È un dato di esperienza indiscutibile – ne parlo a ragion veduta, avendone cognizione di causa diretta come atleta, allenatore e come docente universitario – che lo sport giovanile italiano è tenuto in piedi da un numero enorme di persone che per pura passione dedicano tempo e risorse a rendere i ragazzi delle persone migliori.

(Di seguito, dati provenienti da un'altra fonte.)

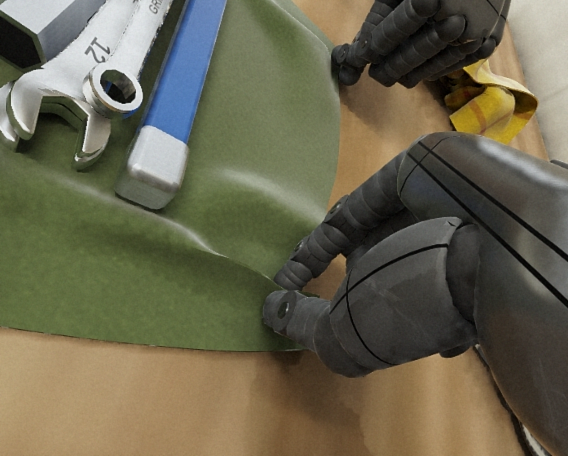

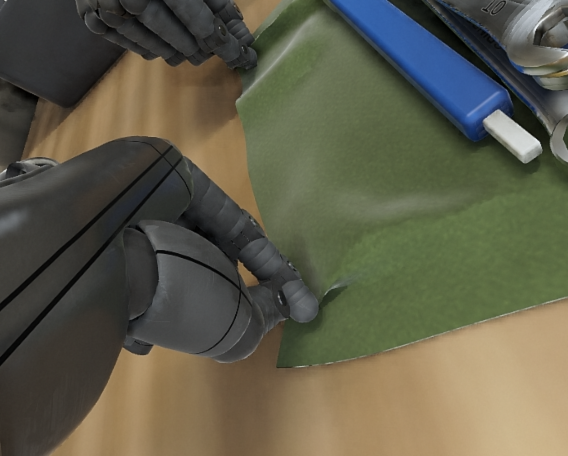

Tantissimi di questi allenatori rimarranno dei perfetti sconosciuti, tranne per chi ha avuto la possibilità di imparare da loro, e che – a distanza di decenni – ancora ne parla con affetto e riconoscenza. Non per questo sono meno bravi o importanti nel sistema sportivo di quelli che “fanno carriera”. Qualcuno di loro ha la fortuna di incontrare l’atleta talentuoso al quale applicare il proprio metodo di allenamento e salire nei ranghi federali, oppure ha la capacità di costruire una “scuola” dove praticare al meglio una certa disciplina e diventare un punto di riferimento per chiunque voglia praticarla (non è un caso che tanti valenti schermidori arrivino dalle Marche). È l’avvio di un percorso che, presto o tardi, conduce alla necessità di spingere gli atleti verso i loro limiti fisici, psicologici ed emotivi. Bisognerebbe dunque chiedersi se ci sono e quali sono i meccanismi di salvaguardia per chi si imbarca in un viaggio entusiasmante ma anche pericoloso.

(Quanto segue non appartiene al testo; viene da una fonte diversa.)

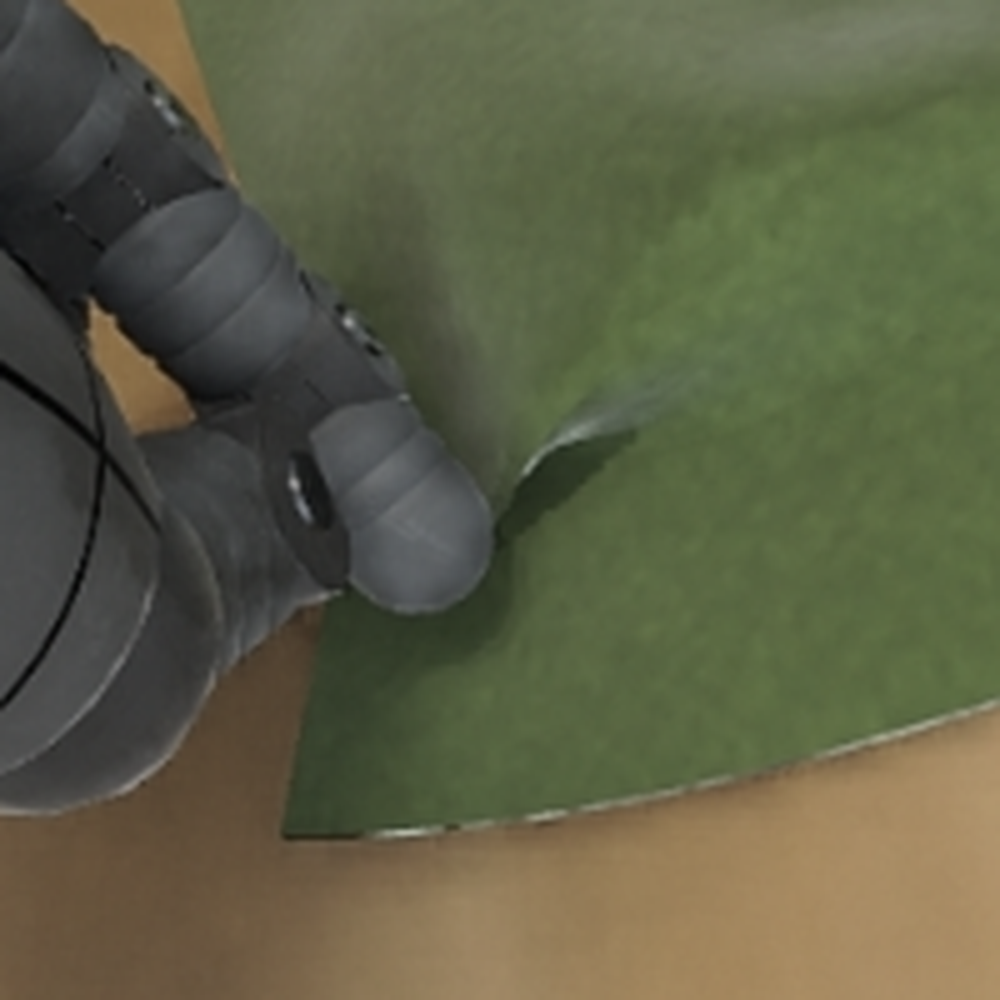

Partiamo da una considerazione fattuale: il mondo dello sport protegge se stesso e la propria esistenza. Il Codice di giustizia sportiva, quello che si applica trasversalmente a tutte le federazioni sportive nazionali che fanno parte del CONI sanziona i comportamenti di atleti, tecnici, medici sportivi e dirigenti che compromettono il regolare svolgimento delle manifestazioni sportive e, indirettamente, tutto ciò che ruota attorno al mondo dei Cinque Cerchi. L’articolo 4 del Codice di giustizia sportiva del CONI, infatti, dice chiaramente che gli organi di giustizia decidono circa “l’osservanza e l’applicazione delle norme regolamentari, organizzative e statutarie dell’ordinamento sportivo al fine di garantire il corretto svolgimento delle attività sportive”. Tutto il resto è secondario.

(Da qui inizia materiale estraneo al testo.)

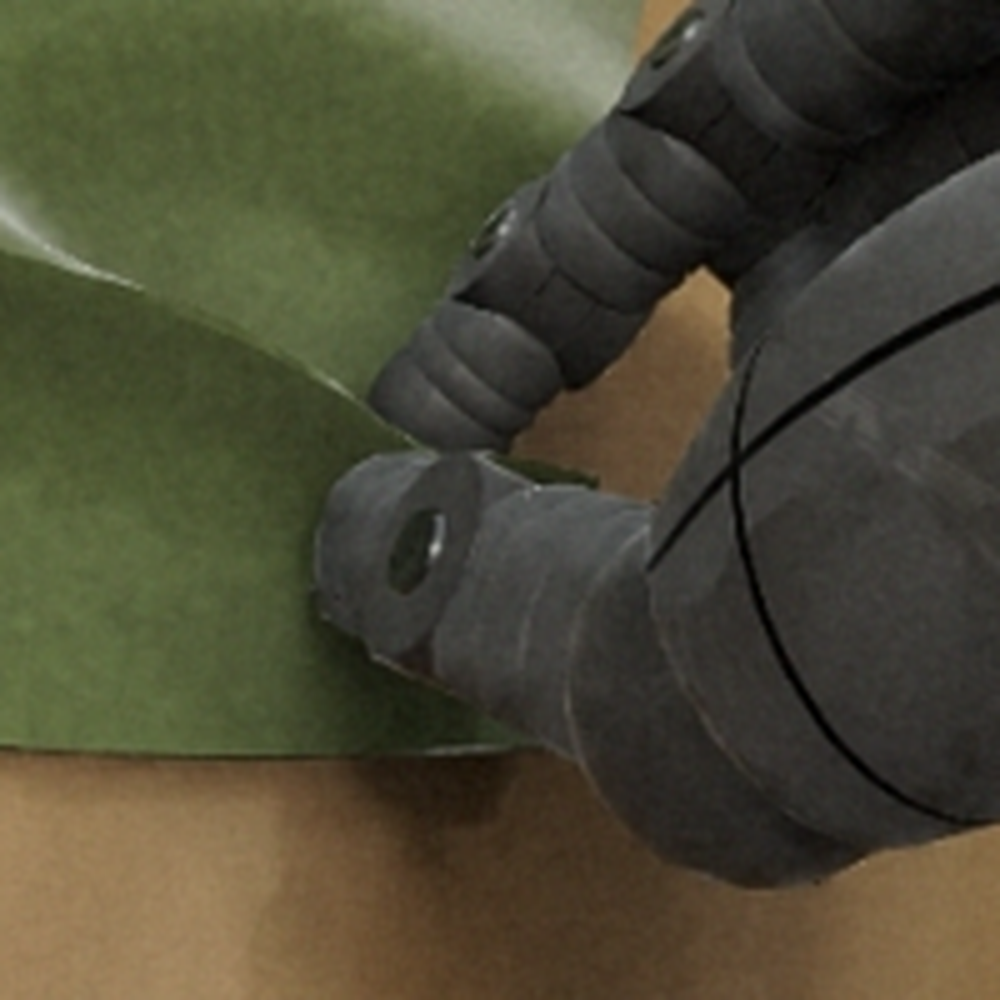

Il caso di Caster Semenya, troppo presto dimenticato, è l’archetipo della gerarchia di priorità che caratterizzano il settore. Grazie a un corredo genetico fuori dal comune (Iperandrogenismo), l’atleta sudafricana era in grado di produrre una quantità di testosterone superiore a quanto normalmente accade nelle donne. Oltre a consentirle prestazioni sportive di livello eccezionale, l’Iperandrogenismo aveva anche condizionato la sua apparenza fisica conferendole tratti mascolini. Alcuni dirigenti sportivi misero addirittura in dubbio il fatto che fosse una donna e lei, appena diventata maggiorenne, si rese disponibile a mostrare loro i genitali. Oltre all’insulto, nel 2019 arrivò un’incredibile decisione della federazione mondiale di atletica (confermata dalla Corte arbitrale dello sport e poi, nel 2020, anche in appello) che, in nome del “fair play” impose alle atlete “affette” da Iperandrogenia di assumere terapie ormonali per ridurre i livelli naturalmente prodotti di testosterone. In altri termini, pur di mantenere la “correttezza” della competizione fra le donne, i vertici internazionali della giustizia sportiva decisero che atlete particolarmente dotate dovessero sottoporsi a trattamenti medici non dipendenti da uno stato patologico. Le atlete dovevano essere “curate” perché erano dei “freak” —dei fenomeni. Eppure, nessuno ha mai chiesto a un giocatore di basket troppo alto di segarsi le gambe, o a un pugile che colpisce troppo forte di rompersi il “destro” prima di salire sul ring. Curiosamente, detto per inciso, i vari movimenti “antidiscriminazione” tanto attenti ai generi delle parole, non si occuparono in modo particolare di questa vicenda che pure, qualche eco internazionale ha avuto, relativa alla vita e alla dignità di una persona vera e non a un post su un social network.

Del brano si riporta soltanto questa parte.